Right, so we're working on a Web-based application that's very heavy on JS, jQuery, all sorts of client-side tech. Nothing is installed on the user's machine, aside from Chrome. (Yes, we support only Chrome at this time, but it's a commercial application for a specific market.)

By far, the primary facility in the application involves loading and rendering HTML documents, as well as doing lots of client-side DOM manipulation. However, at least in the past, Chrome would totally lock up on a large document until it could load and render the entire thing. We're still assuming that that can happen, but we'd be ecstatic if this were no longer the case.

To work around this problem, we implemented caching of individual pages using HTML 5 session storage. That is, whenever the user opened a document in our application, the first x number of pages (separate HTML documents, really) would be fetched, rendered and session-stored. While the user was looking at that first set of pages, all subsequent pages would be fetched and session-stored within a background task of sorts, so that whenever the user went to a given page, the browser displayed it far more quickly than if we fetched it on demand from the server.

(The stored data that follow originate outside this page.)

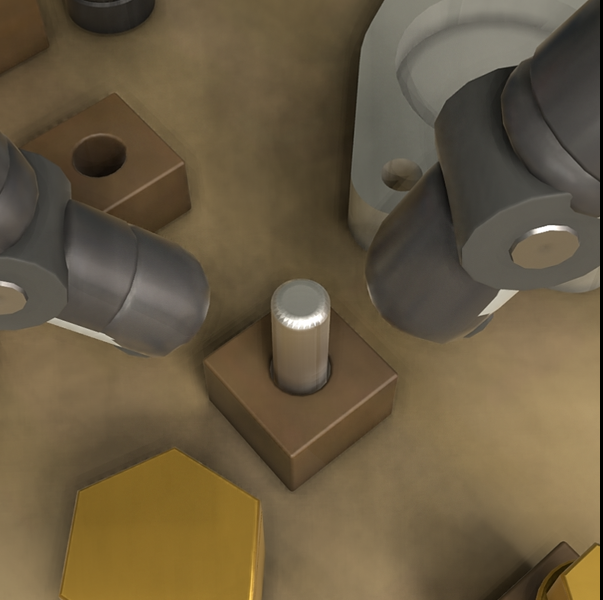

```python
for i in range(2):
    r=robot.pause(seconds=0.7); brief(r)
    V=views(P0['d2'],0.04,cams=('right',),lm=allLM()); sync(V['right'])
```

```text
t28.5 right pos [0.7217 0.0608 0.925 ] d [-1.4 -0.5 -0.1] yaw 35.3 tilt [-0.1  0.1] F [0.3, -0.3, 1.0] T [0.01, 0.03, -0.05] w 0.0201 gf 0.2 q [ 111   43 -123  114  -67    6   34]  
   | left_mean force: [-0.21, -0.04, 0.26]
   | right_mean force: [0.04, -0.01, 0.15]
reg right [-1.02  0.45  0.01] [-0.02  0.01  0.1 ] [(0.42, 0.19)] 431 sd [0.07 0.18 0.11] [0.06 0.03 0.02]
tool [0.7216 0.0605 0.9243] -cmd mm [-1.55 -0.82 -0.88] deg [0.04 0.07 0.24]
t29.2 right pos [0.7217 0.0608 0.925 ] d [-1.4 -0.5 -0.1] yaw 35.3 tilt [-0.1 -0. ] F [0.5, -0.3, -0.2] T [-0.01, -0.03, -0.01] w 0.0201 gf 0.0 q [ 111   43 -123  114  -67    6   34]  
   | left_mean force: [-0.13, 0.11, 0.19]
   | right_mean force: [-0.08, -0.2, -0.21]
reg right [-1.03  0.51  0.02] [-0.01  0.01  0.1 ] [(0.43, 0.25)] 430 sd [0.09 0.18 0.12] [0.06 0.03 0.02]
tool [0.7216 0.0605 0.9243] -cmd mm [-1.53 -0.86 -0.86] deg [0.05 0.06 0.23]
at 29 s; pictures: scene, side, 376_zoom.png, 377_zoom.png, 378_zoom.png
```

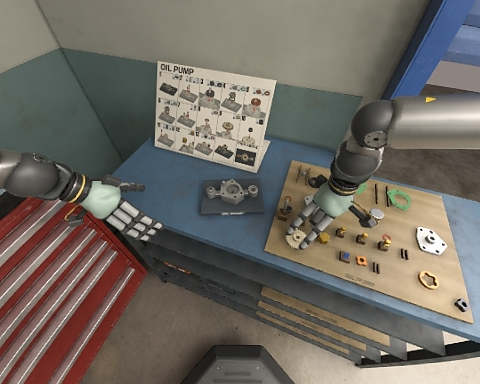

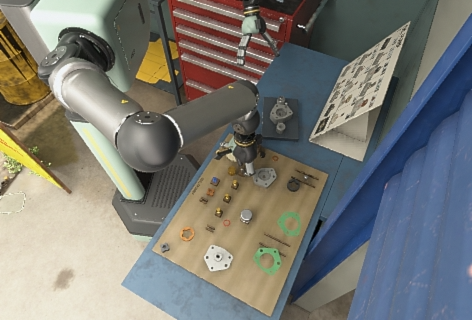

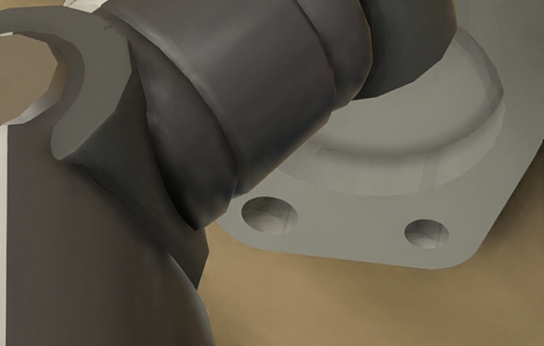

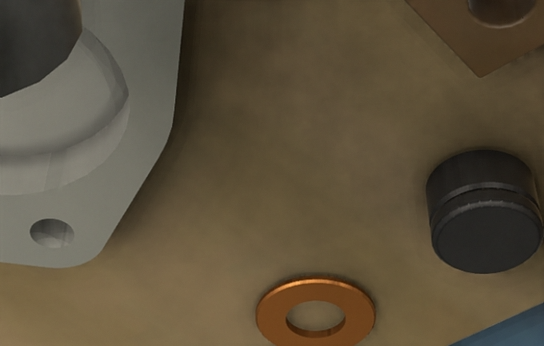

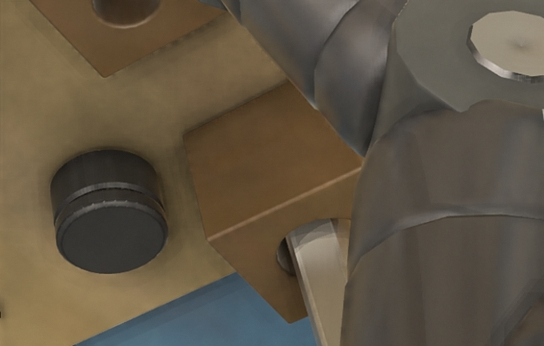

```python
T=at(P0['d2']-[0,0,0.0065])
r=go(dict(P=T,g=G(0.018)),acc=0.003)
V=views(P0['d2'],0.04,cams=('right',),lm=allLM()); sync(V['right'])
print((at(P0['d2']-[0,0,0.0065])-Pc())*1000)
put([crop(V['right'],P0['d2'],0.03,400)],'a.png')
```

It used to be that Chrome allowed unlimited session storage. Very recently, however, Chrome implemented a session storage limit of 10MB per domain, which really only allows us to cache about 17 pages of one file, total.

Would anyone have thoughts on how to get around this jam? Does anyone have experience with IndexedDB or any other related things?

cdru
Go Colts
MVM
join:2003-05-14
Fort Wayne, IN

cdru

MVM

said by fukitol:

It used to be that Chrome allowed unlimited session storage. Very recently, however, Chrome implemented a session storage limit of 10MB per domain, which really only allows us to cache about 17 pages of one file, total.

Are you sure about that limit? According to Google's developer's guide it's unlimited up to available system resources. Perhaps your particular test bed doesn't have appropriate storage?